Gary Tinterow, director of the Museum of Fine Arts in Houston, also drew the matchmaking analogy. His institution received a sculpture by Edward Kienholz and a painting by Jonathan Lasker via Museum Exchange. (The museum has other pieces by Kienholz, which provide context for the short story, but lack Lasker’s works, a significant void in his contemporary collection.) “It’s a wonderful initiative,” Tinterow said. “It created an opportunity to enjoy works that we wouldn’t have known otherwise. One of the biggest advantages is that collectors almost always want to move things to a place where they will be seen and be of use to something. And it is difficult.
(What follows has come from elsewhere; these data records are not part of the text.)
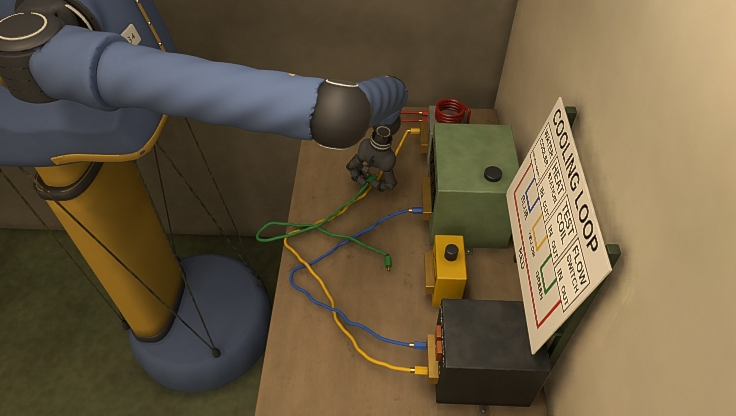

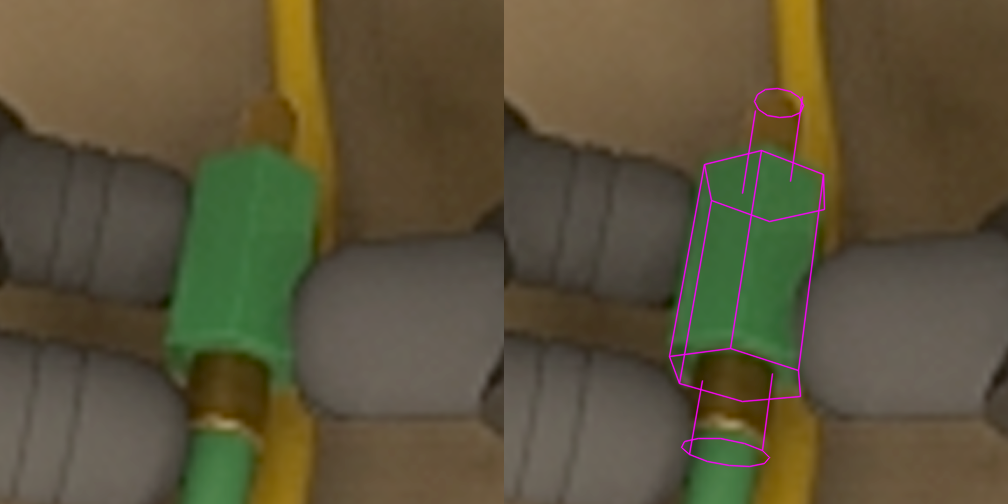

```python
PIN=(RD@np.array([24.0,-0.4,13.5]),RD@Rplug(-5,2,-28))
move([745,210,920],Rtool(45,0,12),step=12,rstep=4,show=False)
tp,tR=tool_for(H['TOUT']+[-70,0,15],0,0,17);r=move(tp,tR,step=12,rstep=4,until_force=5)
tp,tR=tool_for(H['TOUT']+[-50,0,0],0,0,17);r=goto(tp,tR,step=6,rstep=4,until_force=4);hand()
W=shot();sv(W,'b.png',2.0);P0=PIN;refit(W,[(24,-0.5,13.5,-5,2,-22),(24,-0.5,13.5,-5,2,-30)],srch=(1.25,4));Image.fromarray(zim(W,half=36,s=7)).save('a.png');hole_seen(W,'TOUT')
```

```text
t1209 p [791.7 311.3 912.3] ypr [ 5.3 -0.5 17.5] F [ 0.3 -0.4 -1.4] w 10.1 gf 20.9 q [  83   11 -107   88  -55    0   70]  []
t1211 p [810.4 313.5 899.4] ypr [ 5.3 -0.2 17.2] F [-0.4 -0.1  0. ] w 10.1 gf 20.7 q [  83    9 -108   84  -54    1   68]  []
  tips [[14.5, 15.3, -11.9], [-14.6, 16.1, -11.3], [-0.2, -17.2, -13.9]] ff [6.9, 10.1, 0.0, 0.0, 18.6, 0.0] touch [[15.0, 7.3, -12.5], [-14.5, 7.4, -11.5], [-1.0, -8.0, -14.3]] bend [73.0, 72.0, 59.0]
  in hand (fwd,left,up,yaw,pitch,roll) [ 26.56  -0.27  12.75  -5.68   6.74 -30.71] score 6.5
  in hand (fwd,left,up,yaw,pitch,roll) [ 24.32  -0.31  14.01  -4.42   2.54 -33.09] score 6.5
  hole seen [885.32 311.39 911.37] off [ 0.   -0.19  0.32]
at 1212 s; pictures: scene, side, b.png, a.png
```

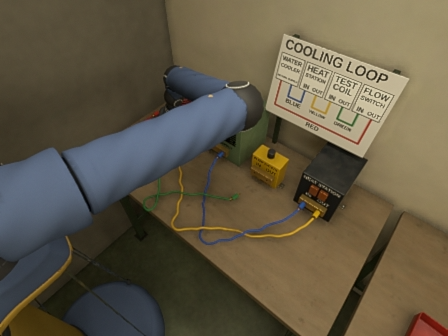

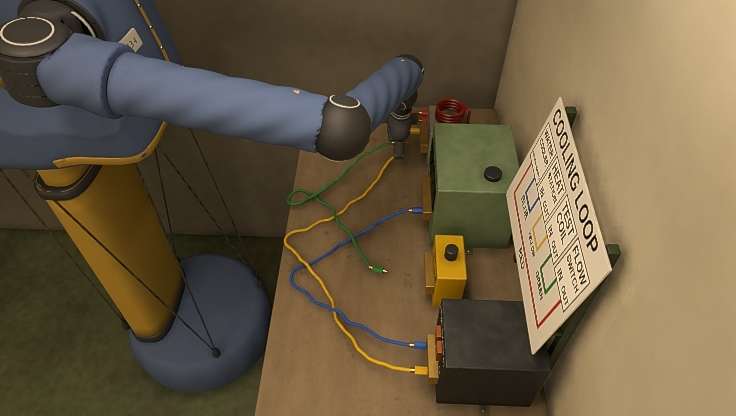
I have worked with dozens of collectors throughout my career in museums “—Tinterow was curator at the Metropolitan Museum of Art for almost 30 years before coming to Houston—” and placing objects is not easy , especially for collectors who have amassed substantial collections, not only in value but in number of objects.
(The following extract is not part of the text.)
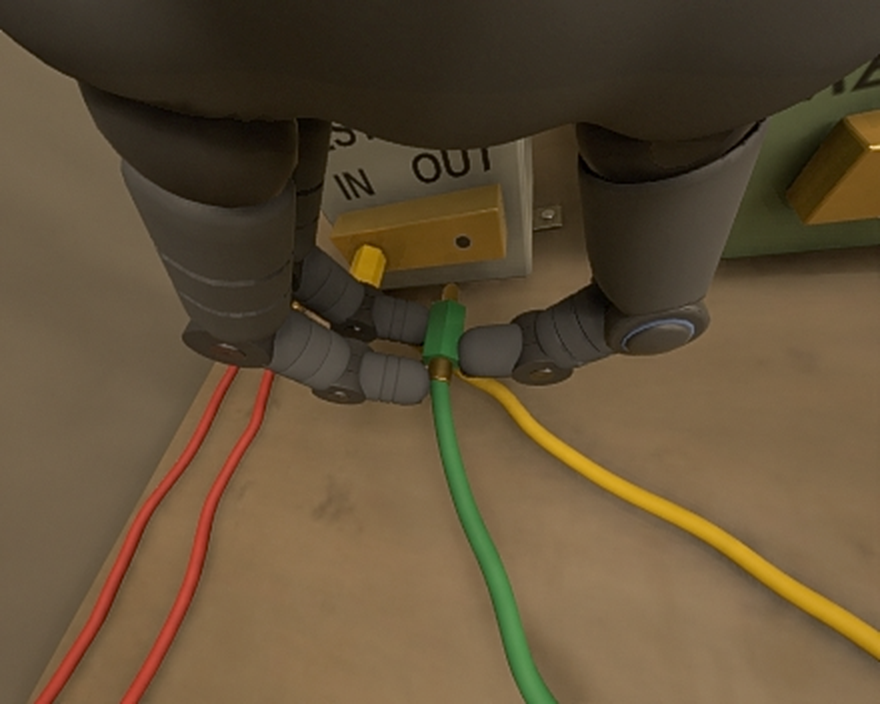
While at the Met, Tinterow realized that ‘the most valuable commodity in the New York art world is not money, it is not art, it is is museum real estate. There is a lot of money, there was a lot of art. There wasn’t a lot of museum space. And that’s not just for New York. Museums elsewhere may not be hemmed in among the skyscrapers, but they are still limited. “Museums must exercise good judgment in what they are willing to accept so that all museums themselves are not overloaded with objects that they do not intend or need to exhibit, and that the objects themselves do not fall in the dark. “
Darling sees his service as a this can be useful not only for collectors and museums, but also for dealers and artists. Dealers, he said, “are often approached by collectors who wish to donate a piece and ask the gallery to make these calls on their behalf. It can be a lot of work, and it can really strain the relationship these dealers have with museums. When it comes to artists, Darling has heard artists and fields cling to a lot of work and think about where they would like it to go.
The future of Museum Exchange seems to be to expand both what they offer and who they offer it to. “I’m thrilled to see how he’s growing up,” Shotick said. “Right now they offer a lot of contemporary art. I can’t wait to see if they’ll include more historical works that will open the doors even more. “
Darling has such plans in store. “We can imagine expanding into other types of material that would mirror the departments of an encyclopedic museum,” he said. In the shorter term, he makes his business more than a museum exchange by reaching out to a network of other non-profit institutions, such as libraries, hospitals and universities, which could also be interested in receiving art. In this way, he said, for a given work of art, “if we tackle museums, we have other options to look at.”